How To Germinate Bitter Gourd Seeds

germinate bitter gourd seeds

Bitter gourd is a widely known vegetable in Malaysia since it is often used for culinary and health purposes. As the name suggests, it has a bitter taste. This vegetable is full of water keeping your body hydrated. 

Bitter gourd is versatile and has many health benefits. One of the main characteristics of bitter gourd is that it multiplies and loves high temperatures, making it an ideal vegetable for Malaysian weather. 

If you have a vegetable garden growing bitter gourd is an excellent idea; just keep in mind that it is a climber plant, so it is imperative to have trellis settings for it to grow.

Moreover, since bitter gourd is light in weight, you don’t need a sophisticated trellis system. 

This vegetable plant quickly germinates from seeds, and in tropical weathers, it gives fruits almost all-year-round. 

The Bitter Gourd Seeds Germination Process

1. Choose a Location

Bitter gourd is a tropical and subtropical vine of the family Cucurbitaceae, so it is critical to choose a location full of sunlight if you want it to grow heavily. 

Remember, this vegetable plant will grow tall so you need a tall trellis to support it. If you are growing bitter gourd seeds on a balcony, terrace, or patio, make sure to do it near a wall so they can grow along with it. 

The chosen location must receive a minimum of 6 hours of sun per day

2. Soil

As mentioned, bitter gourd seeds are very easy to grow, and it can grow in a wide range of soils. But it is best to grow them in permeable, sandy loam soil rich in organic matter. Test the soil pH to ensure it’s around 5.5 to 6.7

Always make sure the soil is well-drained to avoid any problems. For good yields, an excellent tip is to add compost to the ground to enrich it. 

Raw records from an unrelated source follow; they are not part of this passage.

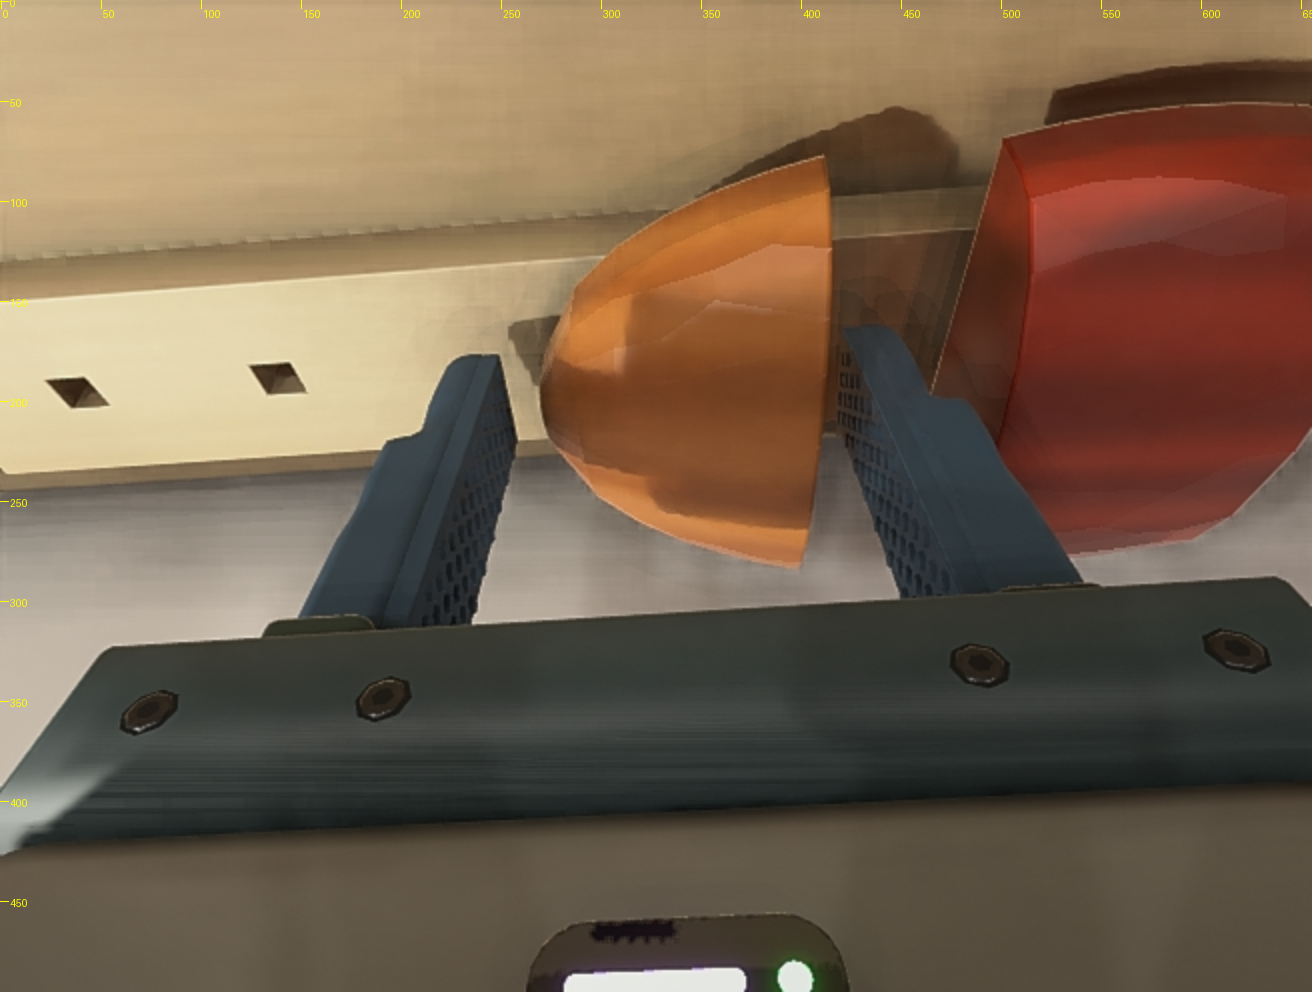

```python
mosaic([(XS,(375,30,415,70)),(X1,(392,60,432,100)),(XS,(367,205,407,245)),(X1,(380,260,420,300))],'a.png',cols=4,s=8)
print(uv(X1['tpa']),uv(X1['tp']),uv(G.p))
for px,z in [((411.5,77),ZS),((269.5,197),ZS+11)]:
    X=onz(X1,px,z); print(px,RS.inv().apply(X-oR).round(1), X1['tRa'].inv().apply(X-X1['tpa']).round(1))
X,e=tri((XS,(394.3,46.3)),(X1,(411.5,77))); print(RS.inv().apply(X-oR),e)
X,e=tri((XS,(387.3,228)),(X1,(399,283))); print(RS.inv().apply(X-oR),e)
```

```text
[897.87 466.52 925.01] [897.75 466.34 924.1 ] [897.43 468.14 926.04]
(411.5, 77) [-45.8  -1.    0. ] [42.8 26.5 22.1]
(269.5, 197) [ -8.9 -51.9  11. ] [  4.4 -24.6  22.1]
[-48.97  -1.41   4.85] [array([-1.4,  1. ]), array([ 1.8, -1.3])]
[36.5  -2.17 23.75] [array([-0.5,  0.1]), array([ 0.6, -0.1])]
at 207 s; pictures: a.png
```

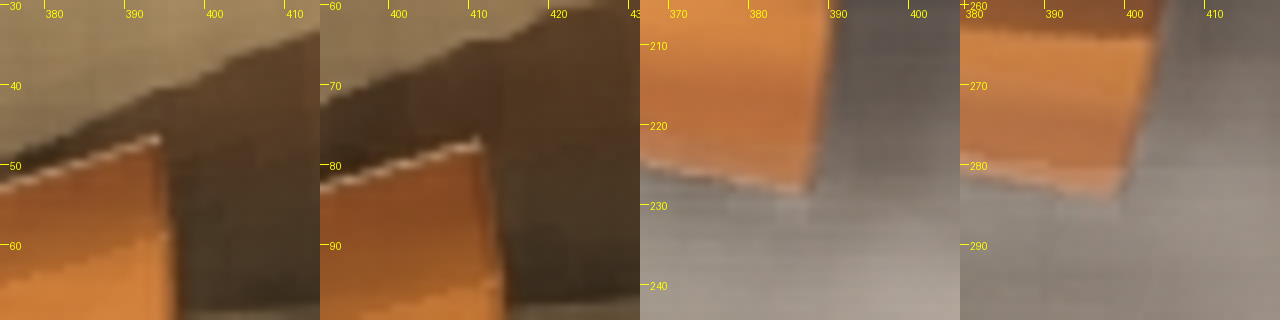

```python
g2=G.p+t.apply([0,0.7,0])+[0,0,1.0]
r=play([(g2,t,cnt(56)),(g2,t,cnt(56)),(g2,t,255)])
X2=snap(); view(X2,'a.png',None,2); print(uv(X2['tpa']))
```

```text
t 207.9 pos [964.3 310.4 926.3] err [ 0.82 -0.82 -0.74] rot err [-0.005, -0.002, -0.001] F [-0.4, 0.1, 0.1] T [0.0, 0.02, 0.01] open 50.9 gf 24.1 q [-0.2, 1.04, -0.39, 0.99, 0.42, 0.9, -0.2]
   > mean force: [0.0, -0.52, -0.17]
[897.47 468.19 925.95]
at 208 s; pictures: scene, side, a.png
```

Planting seedlings young plant in the morning light on nature background

3. Germinate Bitter Gourd Seeds

The best time to germinate bitter gourd seeds is when they are fresh. Knowing when bitter gourd seeds are ready for sowing is very easy as the fruit dries, splits open, and shows seeds in a golden yellow background.

Don’t forget to protect your hands by using gloves as bitter gourd seeds are toxic if ingested. Note that sprouts must arise within 10 to 14 days. For quicker germination, soak the bitter gourd seeds in water before sowing. 

Soak bitter gourd seeds in clean water for approximately 25 minutes. Keep in mind that if seeds are still floating after the end of the immersion, throw them away.

Next, take the bitter gourd seeds and wash with boiled water. Drain and leave them open until it dries on its own. 

Another method to accelerate germination is by thinning seed skins. Hold the bitter gourd seeds and rub gently on fine sandpapers. Once the seed skin begins to change colour, stop rubbing. 

Keep in mind that rubbing one side of the seed allows the germination process and prevents damage to the seed.

Once you stop scrubbing the seeds, place them in boiling water for no more than four seconds, and then carefully drain them on a sheet of paper towel for a couple of minutes before sowing. 

Please note that the bitter gourd seeds germination ideal temperature is between 30-35° Celsius. 

4. Sow Bitter Gourd Seeds

Sowing bitter gourd is easy; all you have to do is make about 1.27cm deep holes in the vegetable garden. Make sure to space them 10cm apart to secure the vines and ensure they don’t eat each other. 

Make sure not to sow more than one bitter gourd seed in each hole or pot to leave room for the roots to expand. Remember to water the bitter gourd plant to keep the soil moist continually.

Consider starting bitter gourd seeds inside, and once seeds germinate, transfer them to a sunny location in your garden. 

bitter gourds in a bowl

The Bottom Line

The key to accelerating the germination process is high temperatures and adequate moisture. Remember, you can soak bitter gourd seeds overnight in water or thin seed skins before sowing for quicker germination. 

It takes approximately 25 to 30 days for the plant to start flowering. Once the vine is 1.80 – 2.50 meters long, cut the growing tips.

Doing this strengthens the plant and boosts the growth of side branches producing more flowers and fruits.